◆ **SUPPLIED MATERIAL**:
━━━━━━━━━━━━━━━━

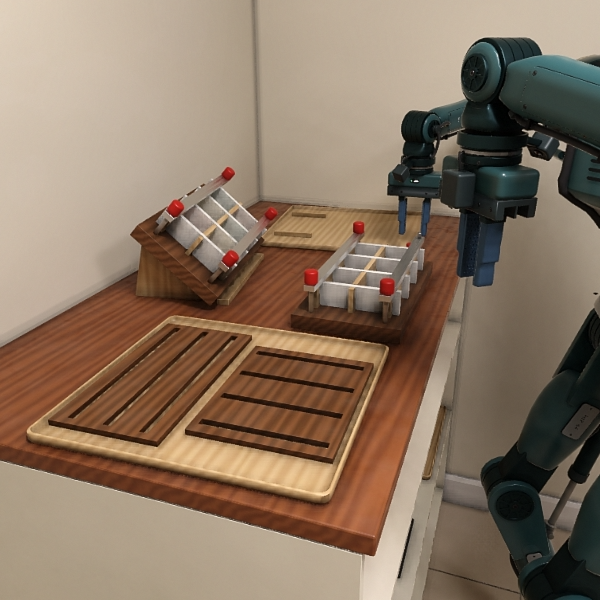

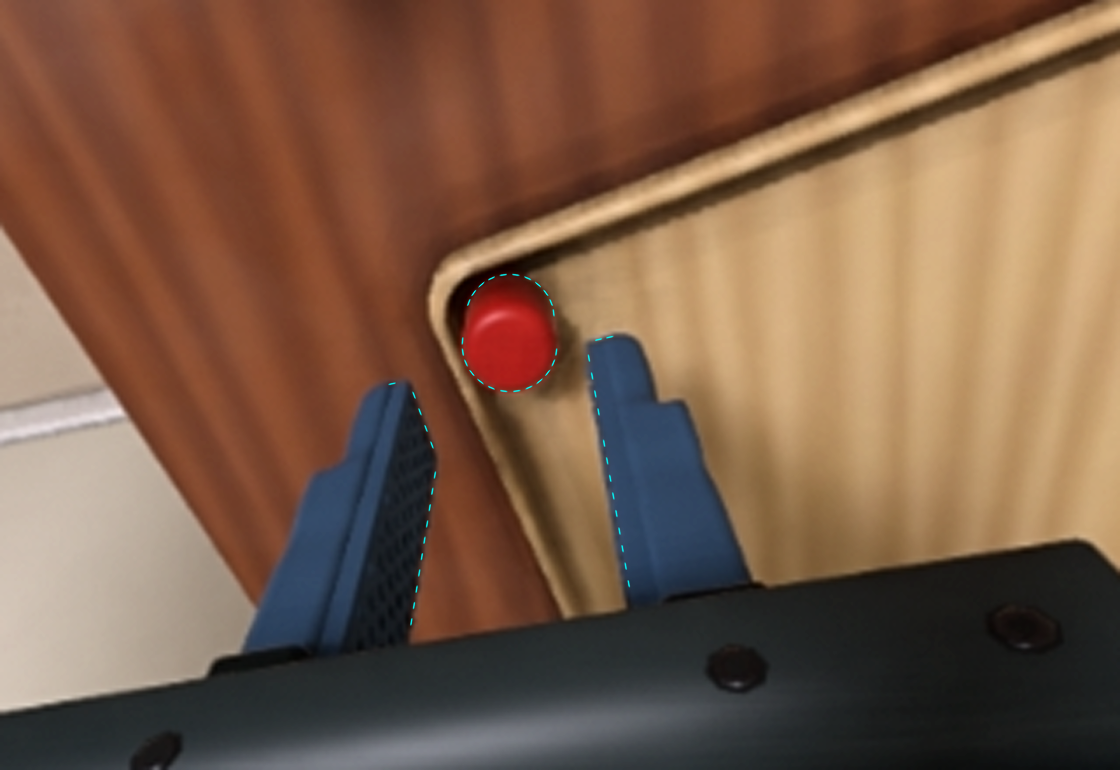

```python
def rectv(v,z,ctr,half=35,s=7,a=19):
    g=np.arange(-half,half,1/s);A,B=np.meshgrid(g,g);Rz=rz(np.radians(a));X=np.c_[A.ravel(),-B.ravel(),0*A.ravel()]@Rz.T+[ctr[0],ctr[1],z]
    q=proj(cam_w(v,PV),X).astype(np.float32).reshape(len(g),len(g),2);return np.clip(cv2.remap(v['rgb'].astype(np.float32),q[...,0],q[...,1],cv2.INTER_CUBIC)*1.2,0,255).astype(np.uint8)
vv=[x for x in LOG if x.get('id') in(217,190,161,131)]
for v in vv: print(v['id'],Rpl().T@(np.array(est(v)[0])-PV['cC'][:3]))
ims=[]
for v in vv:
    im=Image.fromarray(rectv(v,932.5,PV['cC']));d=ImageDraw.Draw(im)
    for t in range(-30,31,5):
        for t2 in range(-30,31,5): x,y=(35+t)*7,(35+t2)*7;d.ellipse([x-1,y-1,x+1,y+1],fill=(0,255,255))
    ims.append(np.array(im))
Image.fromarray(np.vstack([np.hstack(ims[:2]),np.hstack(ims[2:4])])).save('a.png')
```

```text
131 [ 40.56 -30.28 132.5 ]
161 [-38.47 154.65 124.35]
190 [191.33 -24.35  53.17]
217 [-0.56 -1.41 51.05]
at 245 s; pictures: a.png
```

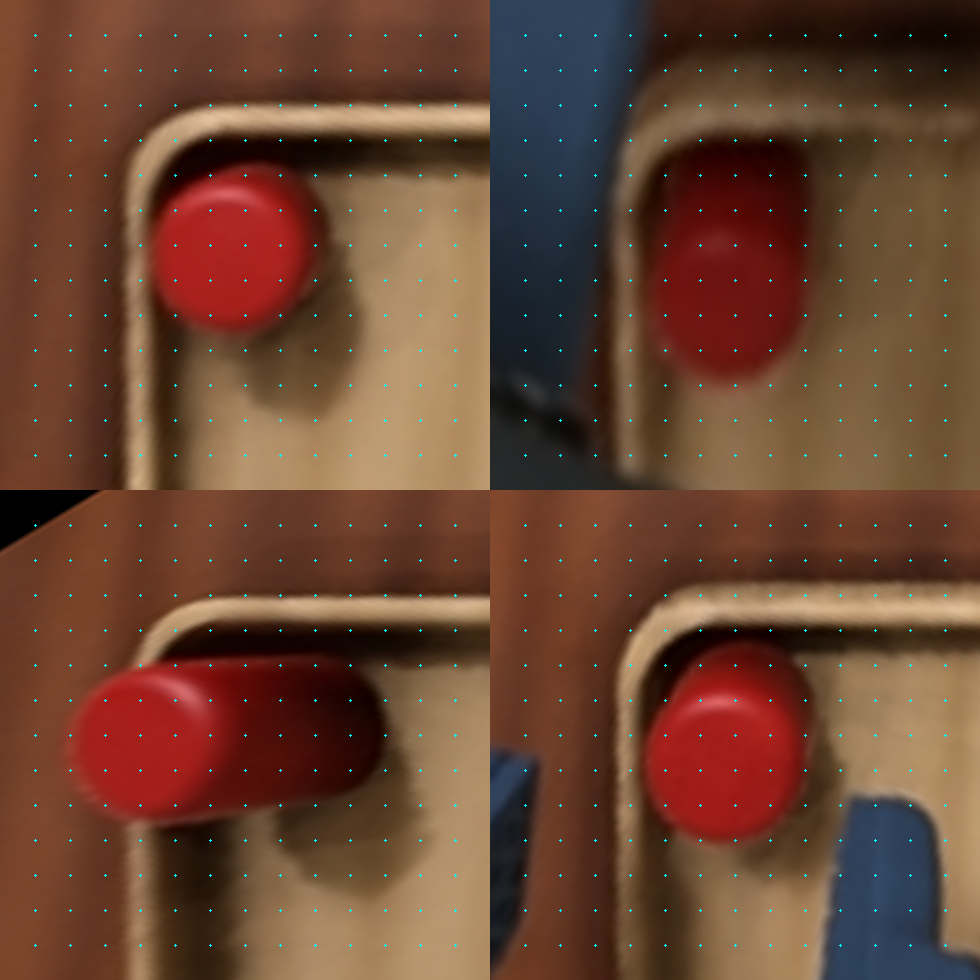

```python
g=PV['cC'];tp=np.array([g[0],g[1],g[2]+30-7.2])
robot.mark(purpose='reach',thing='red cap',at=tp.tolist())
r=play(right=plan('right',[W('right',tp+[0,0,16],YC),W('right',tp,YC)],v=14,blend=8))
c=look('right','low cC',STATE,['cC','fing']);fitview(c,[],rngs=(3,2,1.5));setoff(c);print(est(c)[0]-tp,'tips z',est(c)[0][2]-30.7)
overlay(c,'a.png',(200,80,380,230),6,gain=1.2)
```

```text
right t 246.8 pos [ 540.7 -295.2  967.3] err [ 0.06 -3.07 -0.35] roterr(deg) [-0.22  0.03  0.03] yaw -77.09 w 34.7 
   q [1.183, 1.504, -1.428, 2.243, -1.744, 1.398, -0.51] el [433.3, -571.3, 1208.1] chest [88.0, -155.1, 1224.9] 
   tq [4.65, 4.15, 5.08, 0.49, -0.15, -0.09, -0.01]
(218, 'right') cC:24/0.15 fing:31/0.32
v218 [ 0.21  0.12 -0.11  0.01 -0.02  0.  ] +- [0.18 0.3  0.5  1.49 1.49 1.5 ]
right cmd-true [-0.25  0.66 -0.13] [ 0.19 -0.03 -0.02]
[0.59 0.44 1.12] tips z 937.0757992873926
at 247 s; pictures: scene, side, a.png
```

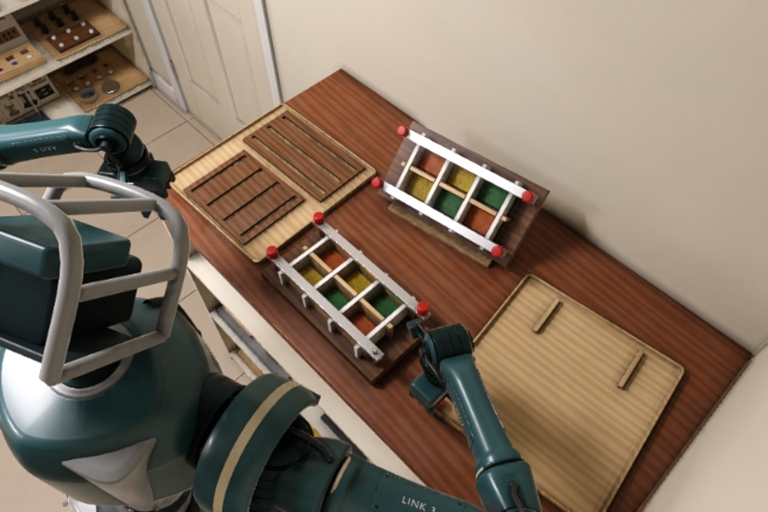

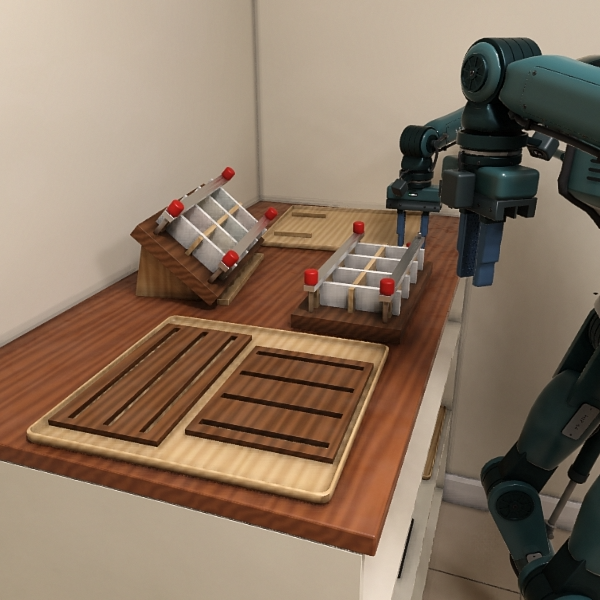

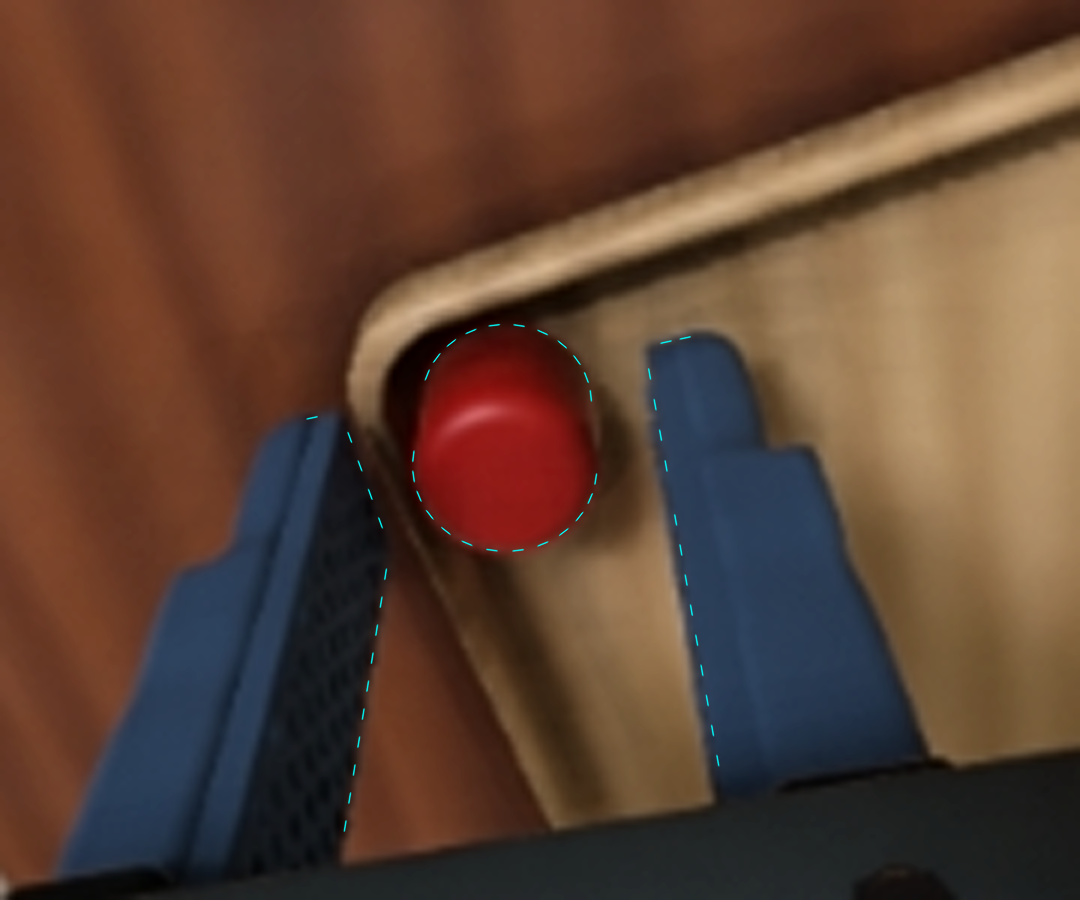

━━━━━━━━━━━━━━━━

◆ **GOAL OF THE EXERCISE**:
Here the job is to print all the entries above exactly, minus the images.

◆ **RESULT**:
```python
def rectv(v,z,ctr,half=35,s=7,a=19):
    g=np.arange(-half,half,1/s);A,B=np.meshgrid(g,g);Rz=rz(np.radians(a));X=np.c_[A.ravel(),-B.ravel(),0*A.ravel()]@Rz.T+[ctr[0],ctr[1],z]
    q=proj(cam_w(v,PV),X).astype(np.float32).reshape(len(g),len(g),2);return np.clip(cv2.remap(v['rgb'].astype(np.float32),q[...,0],q[...,1],cv2.INTER_CUBIC)*1.2,0,255).astype(np.uint8)
vv=[x for x in LOG if x.get('id') in(217,190,161,131)]
for v in vv: print(v['id'],Rpl().T@(np.array(est(v)[0])-PV['cC'][:3]))
ims=[]
for v in vv:
    im=Image.fromarray(rectv(v,932.5,PV['cC']));d=ImageDraw.Draw(im)
    for t in range(-30,31,5):
        for t2 in range(-30,31,5): x,y=(35+t)*7,(35+t2)*7;d.ellipse([x-1,y-1,x+1,y+1],fill=(0,255,255))
    ims.append(np.array(im))
Image.fromarray(np.vstack([np.hstack(ims[:2]),np.hstack(ims[2:4])])).save('a.png')
```

```text
131 [ 40.56 -30.28 132.5 ]
161 [-38.47 154.65 124.35]
190 [191.33 -24.35  53.17]
217 [-0.56 -1.41 51.05]
at 245 s; pictures: a.png
```


```python
g=PV['cC'];tp=np.array([g[0],g[1],g[2]+30-7.2])
robot.mark(purpose='reach',thing='red cap',at=tp.tolist())
r=play(right=plan('right',[W('right',tp+[0,0,16],YC),W('right',tp,YC)],v=14,blend=8))
c=look('right','low cC',STATE,['cC','fing']);fitview(c,[],rngs=(3,2,1.5));setoff(c);print(est(c)[0]-tp,'tips z',est(c)[0][2]-30.7)
overlay(c,'a.png',(200,80,380,230),6,gain=1.2)
```

```text
right t 246.8 pos [ 540.7 -295.2  967.3] err [ 0.06 -3.07 -0.35] roterr(deg) [-0.22  0.03  0.03] yaw -77.09 w 34.7 
   q [1.183, 1.504, -1.428, 2.243, -1.744, 1.398, -0.51] el [433.3, -571.3, 1208.1] chest [88.0, -155.1, 1224.9] 
   tq [4.65, 4.15, 5.08, 0.49, -0.15, -0.09, -0.01]
(218, 'right') cC:24/0.15 fing:31/0.32
v218 [ 0.21  0.12 -0.11  0.01 -0.02  0.  ] +- [0.18 0.3  0.5  1.49 1.49 1.5 ]
right cmd-true [-0.25  0.66 -0.13] [ 0.19 -0.03 -0.02]
[0.59 0.44 1.12] tips z 937.0757992873926
at 247 s; pictures: scene, side, a.png
```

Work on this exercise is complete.